Modern AI workflows rarely consist of a single question and a single answer. Instead, they rely on multi-step LLM pipelines. These are complex sequences that combine retrieval, reasoning, and formatting steps. Because these steps interact, a failure in a middle stage can cascade. This causes the entire system to collapse.
Currently, most developers tackle this by manually tweaking individual prompts. This is like trying to fix a broken assembly line by only adjusting worker instructions. You might ignore the fact that the conveyor belt moves too slowly. If the bottleneck is structural (relating to the arrangement of steps), no amount of clever prompting will solve it.

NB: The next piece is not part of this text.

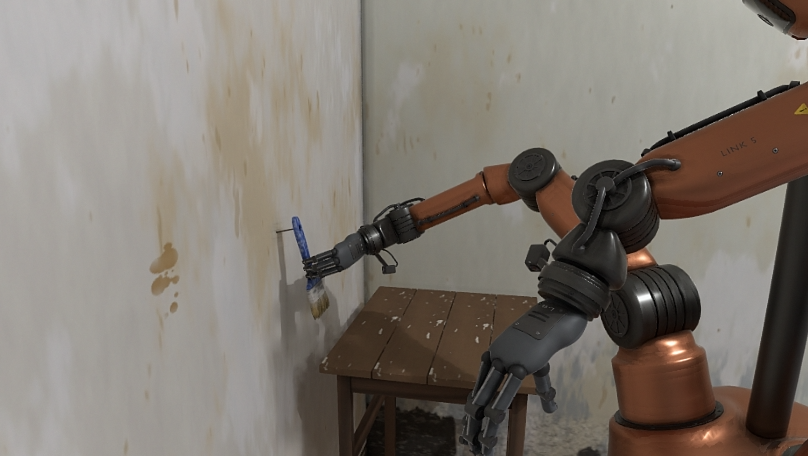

A new study introduces FAPO (Fully Autonomous Prompt Optimization). This framework moves beyond mere prompt tuning. Instead of just fixing one prompt at a time, FAPO uses an AI agent to look at an entire multi-step workflow. It identifies exactly where a process is failing. It distinguishes between a bad search step or a formatting error. It then automatically fixes the prompts or the structure of the workflow to improve performance.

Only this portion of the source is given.